Orta Doğu... Gazi Mustafa Kemal'İn vasiyetidir Arap ülkelerinin içişlerine karışmayacaksınız. Müdahale ettik. Orta Doğu'da, Arap dünyasınnın içişlerine karışmama ilkesini terkettik.

İran-Irak savaı 8 yıl sürdü. Türkiye tarafsızlığını korudu. Ne İran ne Irak Türkiye'yi rahatsız edecek söylemde bulunmadı. Ülkeyi kuranlar tarihi çok iyi biliyorlardı.

Liderler konuşacaksa boğazlarının 9 boğum olması lazım Her kelimeyi tartmaları gerekiyor. Bürokrasiyi tamaen devre dışı bıraktılar. 

BM'de Cezayir'in bağımsızlığına ret oyu verdik. Cezayir bağımsızlığını kazandı. Özal Cezayir'e gittiğinde özür diledi. 

Erdoğan ben Türkiye'yi aile şirketi şeklinde yöneteceğim, diyor. Bu hükümet de şahsıma aittir, diyor. 83 milyonu yok sayıyor. Bu bizi yurtta barış dünyada barış ekseninden çıkardı İhvan endeksli bir dış politkaya getirdi.  Orta Doğu'nun bir partsinin ideolojisini Türkiye'nin dış politikası haline getirdi. 

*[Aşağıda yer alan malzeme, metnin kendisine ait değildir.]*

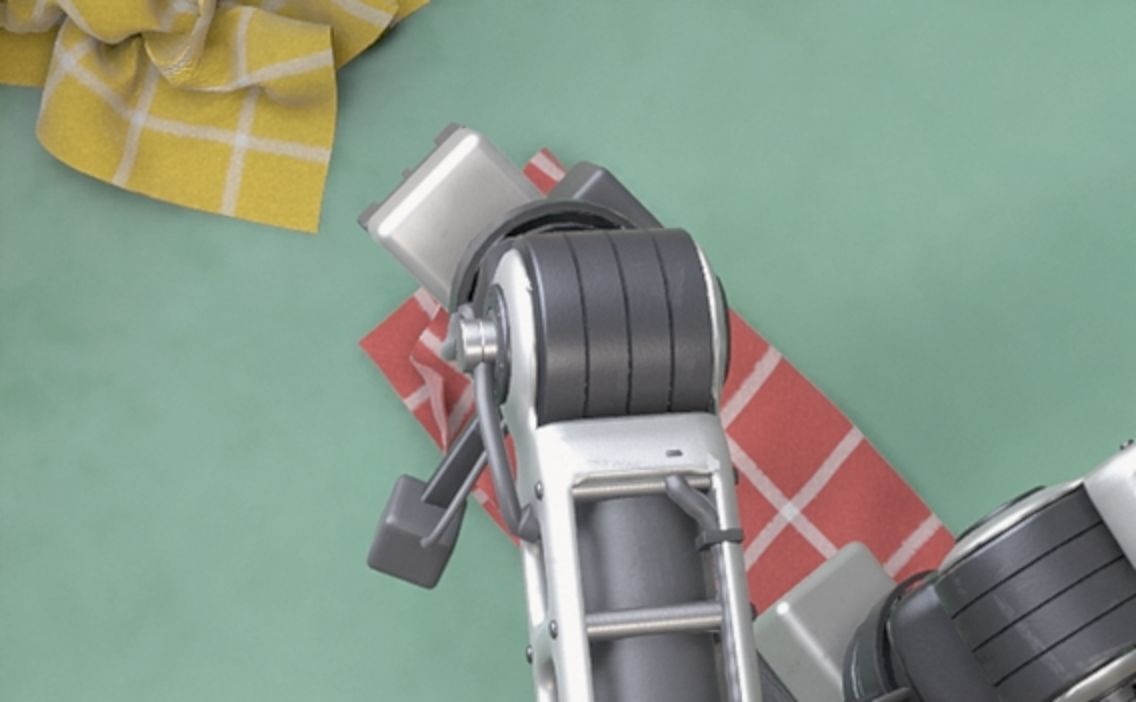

Rüşvetçiyi büyükelçi yaptı. Türkiye bu hale geldi. Çifte vatandaşlığa sahip olanlar bile büyükelçi atandı. 

Eski vekillerin  tamamını büyükelçi yaptılar. Akıl alacak şey değil. Türkiye'de kim dışişleri bakanı? Mevlüt Çavuşoğlu mu, zurnanın zırt deliği. İbrahim Kalın mı? Pergoleci Fahrettin mi? Her kafadan bir ses.

Kadim dostumuz Mısır'la aramızı bozdu. Mısır'ın terörist kabul ettiği İhvancıları Türkiye'ye getirdi TV kurdurdu. Tarihi bilmiyor. Bölücü terör örgütlerini başka ülke ağırladığına biz itiraz etmiyor muyuz? Tarihinden bu kadar habersiz bir kişi.

El Ezher Üniversitesi'nin yöneticilerine söylemediği kötü laf kalmadı.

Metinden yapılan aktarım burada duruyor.